The location of your retail premises will have a big impact on success.
Footfall. Choose somewhere with high footfall and you instantly increase the chances of custom and sales. Not only can you access target customers but you’ll benefit from passing trade too. When you find a location you like, research its viability – how many people walk past it on an hourly basis, what’s the peak time maximum and is there a particular demographic more represented than others.
Convenience. Your store may be convenient for you in terms of getting to work in the mornings but is it on anyone else’s route? There’s no doubt that a convenient location gives you a better chance of being the store of choice over a competitor. How close is the store to public transport, is there parking nearby and is it walkable from a town center?
Product. If your stock is made up of every day items that people regularly purchase then they are unlikely to go out of their way to pick them up. In that case, the ideal location is somewhere like a shopping mall or town center. If you’re selling specialty goods, one off or occasion purchases then you have more scope to locate in an out of the way spot.
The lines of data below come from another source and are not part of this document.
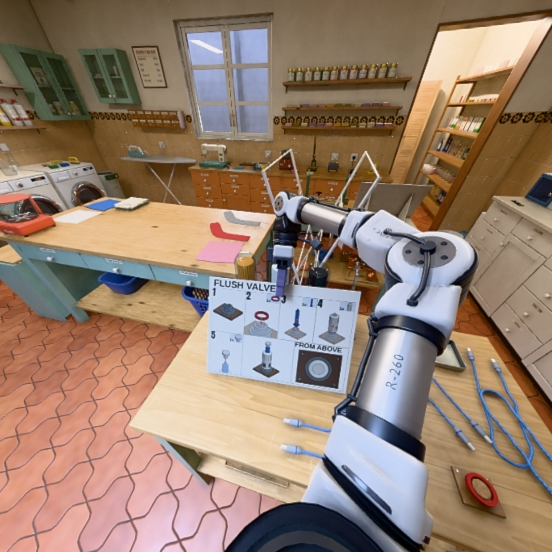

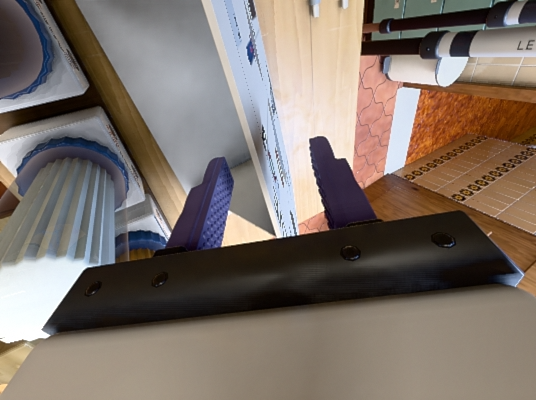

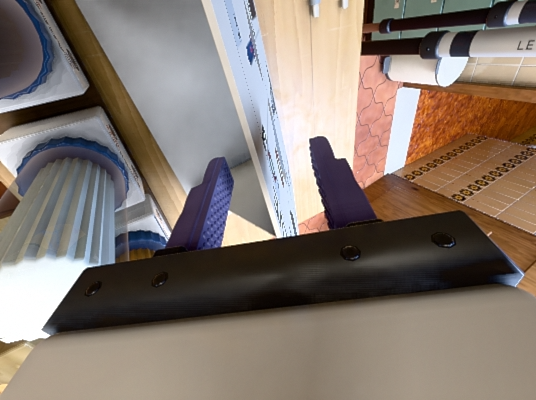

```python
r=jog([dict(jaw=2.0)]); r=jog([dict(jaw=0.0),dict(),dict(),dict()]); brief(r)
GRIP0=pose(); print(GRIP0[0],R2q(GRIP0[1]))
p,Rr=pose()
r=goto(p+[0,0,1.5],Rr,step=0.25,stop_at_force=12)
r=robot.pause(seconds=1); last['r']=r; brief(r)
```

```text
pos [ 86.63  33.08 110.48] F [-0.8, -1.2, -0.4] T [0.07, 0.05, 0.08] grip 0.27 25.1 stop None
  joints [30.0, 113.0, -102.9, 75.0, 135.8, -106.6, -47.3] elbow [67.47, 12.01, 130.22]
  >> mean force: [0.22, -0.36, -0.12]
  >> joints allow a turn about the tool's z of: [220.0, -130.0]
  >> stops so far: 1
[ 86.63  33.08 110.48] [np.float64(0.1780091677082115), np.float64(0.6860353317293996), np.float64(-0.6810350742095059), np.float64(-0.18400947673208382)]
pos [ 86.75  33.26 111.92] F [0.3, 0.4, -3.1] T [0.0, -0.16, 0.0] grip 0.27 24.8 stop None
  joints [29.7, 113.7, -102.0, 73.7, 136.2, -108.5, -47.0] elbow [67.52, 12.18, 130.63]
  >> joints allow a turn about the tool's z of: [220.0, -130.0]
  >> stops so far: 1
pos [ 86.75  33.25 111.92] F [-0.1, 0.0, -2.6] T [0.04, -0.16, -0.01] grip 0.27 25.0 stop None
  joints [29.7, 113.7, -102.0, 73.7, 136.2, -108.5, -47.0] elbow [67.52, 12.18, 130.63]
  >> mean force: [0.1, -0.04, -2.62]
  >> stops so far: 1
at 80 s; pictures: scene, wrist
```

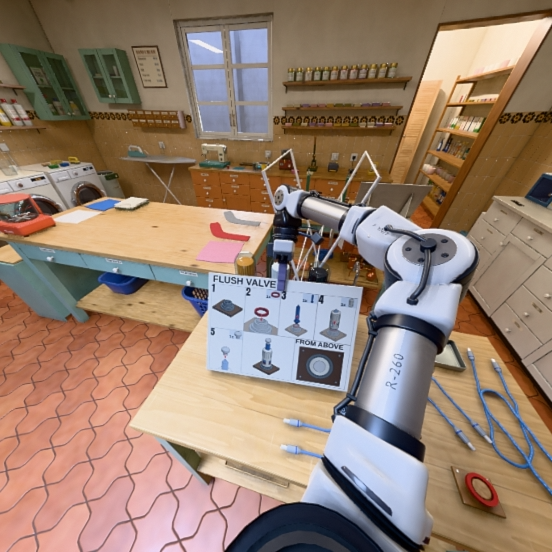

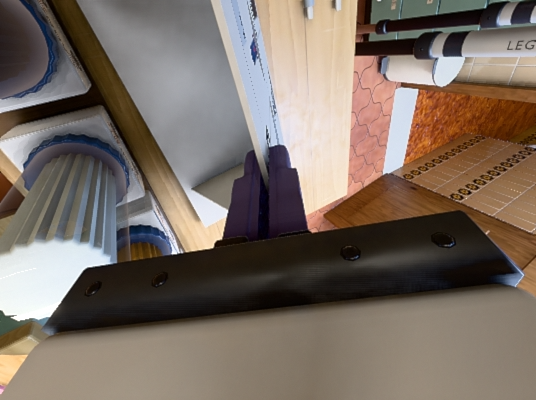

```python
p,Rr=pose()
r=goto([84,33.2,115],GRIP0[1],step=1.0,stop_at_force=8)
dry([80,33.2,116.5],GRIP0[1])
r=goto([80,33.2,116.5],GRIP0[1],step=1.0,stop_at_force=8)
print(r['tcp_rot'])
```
Have you thought about customer experience?
Happy customers are repeat customers and brand ambassadors. Creating happy customers depends on customer experience, which is something that you have complete control of in a retail store. Spend some time working out customer experience, in particular three important elements: aesthetics, access and service.
Aesthetics – cleanliness, graphics, visual appeal and comfort all play a part here. Visualize the interior of your store from a customer’s perspective and be sure you have the resources to make it happen 100% before you commit.
Access – make sure that your store is accessible to everyone to give yourself the best chance of success. Platform lifts are simple to install and help to overcome issues presented by stairs, while ramps and handrails instantly increase entrance accessibility.
Service – long till queues, rude staff and being unable to find something will put customers off from buying, or returning. Great service involves staff training, scheduling, careful product placement, as well as research into the customer journey, from entry to exit (hopefully, with purchase).
Opening your first retail premises is a proud moment. With the right preparation it can be the foundation for a bright future too.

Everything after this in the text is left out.